I learned of the Goodyear bladder-cancer cluster in 1998, when I was working on a yearlong investigation of the chemical industry for the Houston Chronicle. I made mention of it in a longer article—quoting Rod Halford, one of the twenty-three victims to that point—and put it out of my mind. By 2013, when Goodyear regained my attention amid another investigation, the number of bladder-cancer cases in Niagara Falls had leapt to fifty-eight. I wrote a piece for the Center for Public Integrity, where I worked at the time. But I could see that the story was too big for a single article—or series of articles. At its core is a fastidious lawyer, Steven Wodka, who represented twenty-eight Goodyear bladder-cancer sufferers over the course of thirty-four years in third-party, product-liability claims against chemical suppliers—the only legal approach that could afford some measure of justice. In none of these cases was there a courtroom reckoning; each was settled without a trial. The corporate defendants wrote checks, insisted that the amounts be kept secret, admitted nothing, and largely avoided publicity. Wodka, fortunately, has an encyclopedic memory and the documents to back it up. And some of his clients—men like Harry Weist and Ray Kline—were willing to share details about conditions in the plant and their experiences with a fiendishly capricious disease.
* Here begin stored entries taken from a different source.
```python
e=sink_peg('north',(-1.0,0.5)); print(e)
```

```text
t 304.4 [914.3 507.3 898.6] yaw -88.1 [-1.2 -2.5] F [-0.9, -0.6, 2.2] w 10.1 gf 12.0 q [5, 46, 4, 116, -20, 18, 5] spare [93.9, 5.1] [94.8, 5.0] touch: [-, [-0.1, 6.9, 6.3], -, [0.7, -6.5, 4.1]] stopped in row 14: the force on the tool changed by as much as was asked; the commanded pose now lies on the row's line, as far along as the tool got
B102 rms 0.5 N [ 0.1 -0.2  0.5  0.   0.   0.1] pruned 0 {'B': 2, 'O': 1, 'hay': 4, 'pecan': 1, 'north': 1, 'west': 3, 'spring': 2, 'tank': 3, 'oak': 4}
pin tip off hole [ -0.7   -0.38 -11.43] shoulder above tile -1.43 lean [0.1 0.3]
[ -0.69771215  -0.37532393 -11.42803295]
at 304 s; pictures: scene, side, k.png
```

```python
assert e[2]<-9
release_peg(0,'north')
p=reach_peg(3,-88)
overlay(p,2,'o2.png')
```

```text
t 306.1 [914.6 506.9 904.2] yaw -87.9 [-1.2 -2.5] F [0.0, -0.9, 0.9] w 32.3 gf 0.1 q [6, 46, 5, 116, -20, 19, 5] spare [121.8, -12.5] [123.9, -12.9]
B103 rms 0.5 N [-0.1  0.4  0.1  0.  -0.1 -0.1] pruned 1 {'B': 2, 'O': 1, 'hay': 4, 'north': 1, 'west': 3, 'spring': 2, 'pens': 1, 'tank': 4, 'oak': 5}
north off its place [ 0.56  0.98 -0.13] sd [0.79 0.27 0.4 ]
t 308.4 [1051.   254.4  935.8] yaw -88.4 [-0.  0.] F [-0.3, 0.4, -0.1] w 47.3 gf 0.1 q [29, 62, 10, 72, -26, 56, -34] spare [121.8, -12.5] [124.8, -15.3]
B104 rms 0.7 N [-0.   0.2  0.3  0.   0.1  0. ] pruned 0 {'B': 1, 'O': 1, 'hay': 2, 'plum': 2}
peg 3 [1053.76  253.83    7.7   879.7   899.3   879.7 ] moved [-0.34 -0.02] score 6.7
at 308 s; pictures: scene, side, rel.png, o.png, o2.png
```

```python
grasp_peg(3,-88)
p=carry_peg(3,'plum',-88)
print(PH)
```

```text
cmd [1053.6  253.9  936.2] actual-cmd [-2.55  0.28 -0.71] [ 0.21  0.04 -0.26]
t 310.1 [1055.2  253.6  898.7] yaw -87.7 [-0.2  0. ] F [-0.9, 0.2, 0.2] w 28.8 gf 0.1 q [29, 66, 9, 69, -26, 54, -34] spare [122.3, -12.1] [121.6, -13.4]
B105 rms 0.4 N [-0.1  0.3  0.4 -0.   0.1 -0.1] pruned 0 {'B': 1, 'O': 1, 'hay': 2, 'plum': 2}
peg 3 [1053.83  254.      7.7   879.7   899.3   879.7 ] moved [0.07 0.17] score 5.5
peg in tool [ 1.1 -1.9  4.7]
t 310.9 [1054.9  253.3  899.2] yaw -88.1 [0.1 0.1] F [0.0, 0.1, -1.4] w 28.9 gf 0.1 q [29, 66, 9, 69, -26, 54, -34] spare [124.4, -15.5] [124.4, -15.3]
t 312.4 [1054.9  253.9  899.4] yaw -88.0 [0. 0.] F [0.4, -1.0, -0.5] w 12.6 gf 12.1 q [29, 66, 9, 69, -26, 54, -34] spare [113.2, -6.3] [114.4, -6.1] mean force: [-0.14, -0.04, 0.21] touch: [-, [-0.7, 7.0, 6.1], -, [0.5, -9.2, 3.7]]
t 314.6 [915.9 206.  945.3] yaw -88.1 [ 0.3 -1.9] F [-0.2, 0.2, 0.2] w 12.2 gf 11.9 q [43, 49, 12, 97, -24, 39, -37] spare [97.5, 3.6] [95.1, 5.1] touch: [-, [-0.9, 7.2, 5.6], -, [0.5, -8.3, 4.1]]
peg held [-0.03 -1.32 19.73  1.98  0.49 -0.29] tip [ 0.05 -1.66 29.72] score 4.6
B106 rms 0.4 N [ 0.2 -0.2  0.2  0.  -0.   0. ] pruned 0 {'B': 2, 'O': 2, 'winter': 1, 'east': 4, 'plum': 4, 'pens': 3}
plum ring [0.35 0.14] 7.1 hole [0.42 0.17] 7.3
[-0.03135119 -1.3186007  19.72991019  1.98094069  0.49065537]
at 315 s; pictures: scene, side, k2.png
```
They, Wodka, and others made it possible for me to piece together the debacle that unfolded over decades in Niagara Falls and contextualize it amid the epidemic of disease that is threaded through the American workforce.
Excerpted from The Cancer Factory: Industrial Chemicals, Corporate Deception, and the Hidden Deaths of American Workers, by Jim Morris (Beacon Press, 2024). Reprinted with permission from Beacon Press.